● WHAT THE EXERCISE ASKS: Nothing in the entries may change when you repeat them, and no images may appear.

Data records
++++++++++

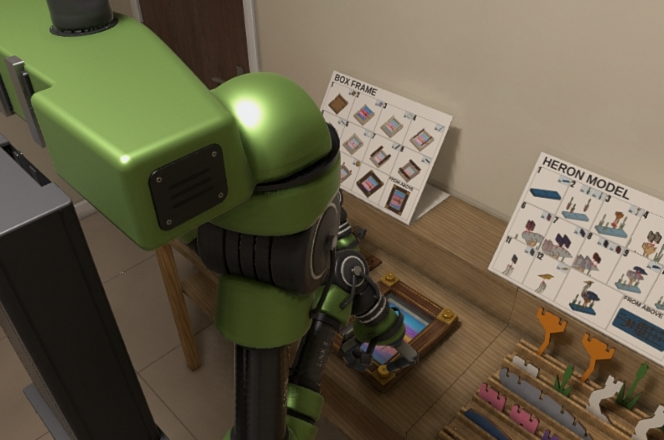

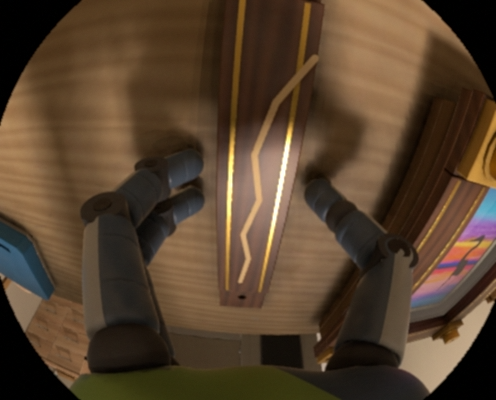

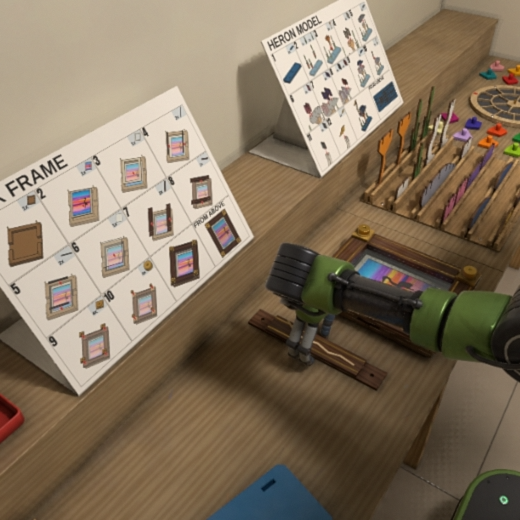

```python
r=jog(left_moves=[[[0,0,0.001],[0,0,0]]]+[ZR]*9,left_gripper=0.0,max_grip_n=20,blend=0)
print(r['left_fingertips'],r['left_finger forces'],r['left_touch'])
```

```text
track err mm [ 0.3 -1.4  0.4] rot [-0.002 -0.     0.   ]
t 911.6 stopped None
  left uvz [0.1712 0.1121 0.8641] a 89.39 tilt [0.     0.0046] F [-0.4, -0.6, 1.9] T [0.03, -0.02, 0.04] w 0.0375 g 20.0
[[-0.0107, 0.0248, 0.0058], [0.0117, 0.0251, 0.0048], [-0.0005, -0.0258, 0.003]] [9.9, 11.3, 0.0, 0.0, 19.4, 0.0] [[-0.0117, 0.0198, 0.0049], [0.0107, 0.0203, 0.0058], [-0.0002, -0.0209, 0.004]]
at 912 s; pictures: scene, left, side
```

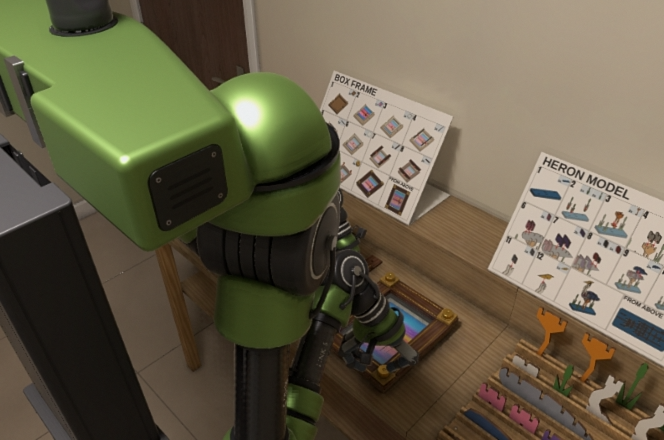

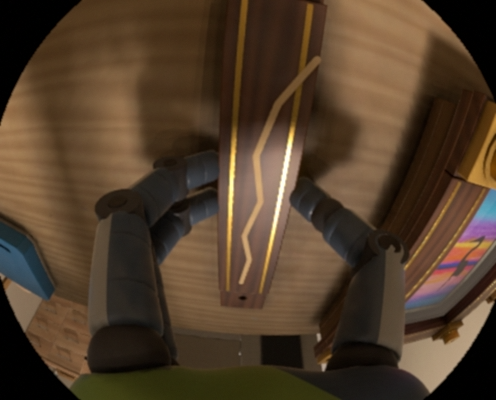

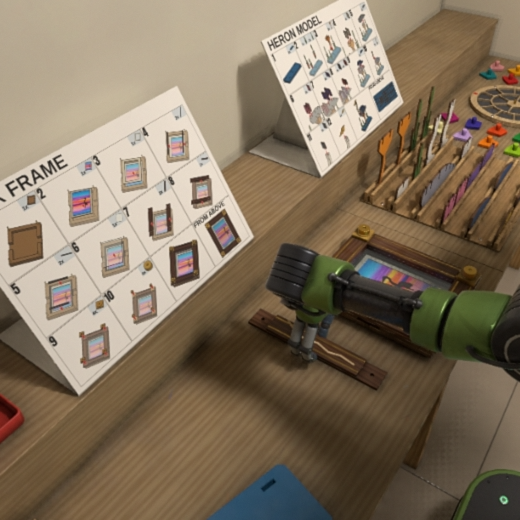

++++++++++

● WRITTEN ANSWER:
```python
r=jog(left_moves=[[[0,0,0.001],[0,0,0]]]+[ZR]*9,left_gripper=0.0,max_grip_n=20,blend=0)
print(r['left_fingertips'],r['left_finger forces'],r['left_touch'])
```

```text
track err mm [ 0.3 -1.4  0.4] rot [-0.002 -0.     0.   ]
t 911.6 stopped None
  left uvz [0.1712 0.1121 0.8641] a 89.39 tilt [0.     0.0046] F [-0.4, -0.6, 1.9] T [0.03, -0.02, 0.04] w 0.0375 g 20.0
[[-0.0107, 0.0248, 0.0058], [0.0117, 0.0251, 0.0048], [-0.0005, -0.0258, 0.003]] [9.9, 11.3, 0.0, 0.0, 19.4, 0.0] [[-0.0117, 0.0198, 0.0049], [0.0107, 0.0203, 0.0058], [-0.0002, -0.0209, 0.004]]
at 912 s; pictures: scene, left, side
```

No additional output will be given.